しかし残酷なことに、その給与格差は年齢があがるにしたがって大きくなり、45歳では月8万円強、年230万円弱にもなる。給与がピークを迎える50代では、その差は月13万円強、年330万円強となる。

 

◆年齢別・サラリーマン「大企業と中小企業」の給与

 

20~24歳:24.75万円(370.30万円) / 23.61万円(328.64万円)

25~29歳:29.22万円(518.22万円) / 27.27万円(409.62万円)

30~34歳:35.31万円(626.58万円) / 30.21万円(466.89万円)

35~39歳:41.45万円(753.49万円) / 34.09万円(528.92万円)

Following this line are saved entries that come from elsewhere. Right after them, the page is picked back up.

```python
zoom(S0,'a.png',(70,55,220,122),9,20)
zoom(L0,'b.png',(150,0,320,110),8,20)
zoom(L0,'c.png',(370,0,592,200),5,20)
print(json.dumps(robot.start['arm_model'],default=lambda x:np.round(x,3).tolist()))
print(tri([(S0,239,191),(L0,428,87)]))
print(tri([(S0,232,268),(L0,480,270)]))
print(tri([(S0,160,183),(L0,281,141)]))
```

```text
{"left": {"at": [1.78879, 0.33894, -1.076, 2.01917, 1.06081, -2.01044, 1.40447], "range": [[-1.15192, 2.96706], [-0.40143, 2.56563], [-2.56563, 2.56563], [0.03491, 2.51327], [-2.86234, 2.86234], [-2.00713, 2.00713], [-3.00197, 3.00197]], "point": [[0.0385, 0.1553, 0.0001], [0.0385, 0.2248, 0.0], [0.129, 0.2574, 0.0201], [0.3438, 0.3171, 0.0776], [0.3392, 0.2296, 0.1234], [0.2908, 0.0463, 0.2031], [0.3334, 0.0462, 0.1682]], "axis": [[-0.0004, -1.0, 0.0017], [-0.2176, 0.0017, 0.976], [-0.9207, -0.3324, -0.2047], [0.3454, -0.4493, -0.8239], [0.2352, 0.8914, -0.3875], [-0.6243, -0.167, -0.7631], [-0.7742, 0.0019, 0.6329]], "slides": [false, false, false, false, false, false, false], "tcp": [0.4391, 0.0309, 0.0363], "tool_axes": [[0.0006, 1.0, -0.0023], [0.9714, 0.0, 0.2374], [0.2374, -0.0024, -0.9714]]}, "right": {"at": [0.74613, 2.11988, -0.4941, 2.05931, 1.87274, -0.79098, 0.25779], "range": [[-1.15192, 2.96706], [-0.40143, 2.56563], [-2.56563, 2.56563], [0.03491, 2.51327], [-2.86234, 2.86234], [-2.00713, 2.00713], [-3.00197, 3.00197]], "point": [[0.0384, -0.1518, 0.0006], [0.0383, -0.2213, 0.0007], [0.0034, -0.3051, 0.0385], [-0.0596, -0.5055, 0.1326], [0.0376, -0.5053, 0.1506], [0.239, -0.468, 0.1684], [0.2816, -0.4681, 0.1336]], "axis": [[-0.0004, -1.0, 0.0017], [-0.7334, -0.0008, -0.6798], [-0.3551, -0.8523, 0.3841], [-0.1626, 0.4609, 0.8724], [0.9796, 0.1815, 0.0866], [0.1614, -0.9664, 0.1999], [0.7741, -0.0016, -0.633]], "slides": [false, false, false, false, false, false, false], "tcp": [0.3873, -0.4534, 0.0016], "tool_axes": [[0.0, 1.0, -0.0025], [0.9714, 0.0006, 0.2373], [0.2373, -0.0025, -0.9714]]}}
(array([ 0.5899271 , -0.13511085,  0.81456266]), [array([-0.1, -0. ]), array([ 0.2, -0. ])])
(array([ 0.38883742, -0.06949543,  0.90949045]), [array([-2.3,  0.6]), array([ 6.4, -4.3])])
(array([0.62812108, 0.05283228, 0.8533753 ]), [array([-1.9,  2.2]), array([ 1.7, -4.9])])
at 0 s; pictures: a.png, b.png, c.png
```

40~44歳:46.70万円(810.02万円) / 37.75万円(582.36万円)

45~49歳:50.81万円(882.23万円) / 42.28万円(652.63万円)

50~54歳:56.87万円(988.86万円) / 43.19万円(653.00万円)

55~59歳:58.34万円(1,009.77万円) / 45.25万円(676.55万円)

60~64歳:48.78万円(801.24万円) / 39.42万円(578.19万円)

 

※数値左より大企業(従業員1,000人以上)の月収(年収)/中小企業(従業員10~99人)の月収(年収)

氷河期の就職活動、帰郷してうまく乗り切ったつもりが…

40代の男性の月収33万円は、大卒の中小企業勤務のサラリーマンの平均よりさらに低い。一方で、同級生が勤務する大企業のなかには、平均給与を大きく上回り、年収1,000万円を軽く上回っているところもあるという。

 

東京と地方、そして大企業と中小企業の格差を見せつけられた挙句、みんなからかけられた心配や同情の言葉に、うっすらと面白半分なニュアンスまで感じてしまい、いたたまれず、1軒目で退散した。

 

「東京の大企業より給料が低いことなんて、百も承知で就職したんですけどね…」

 

男性の大学時代は、いわゆる就職氷河期だった。この厳しさは半端ではなく、若年失業率が10%前後と高い水準だった「超氷河期」とされる2000年は大卒就職率は55.8%、大卒の学卒無業者は22.5%にも上ったのである。

 

男性は東京での就職に早々に見切りをつけ、地元での就職をリサーチ。幸運なことに、関心のある領域でビジネスを展開する企業と巡り合い、喜んで就職した。

 

「就職が決まったときは自分をラッキーだと思いましたし、妻とも会社で出会うことができ、幸せをつかんだと思っていたのですが…。同級生が世帯年収2,000万円超、パワーカップルでタワマンに暮らしているなんて話を聞いたら、つらくなってしまって…」

 

一方で、同級生のなかには非正規のままだったり、ブラック企業勤務で体を壊して療養中の人たちもいる。

 

「愛する妻がいて、仕事も楽しい。人と比べても仕方ないのはわかっています…。同窓会なんて、行かなきゃよかった」

 

男性の心の痛みが癒えるには、しばらく時間が必要なようだ。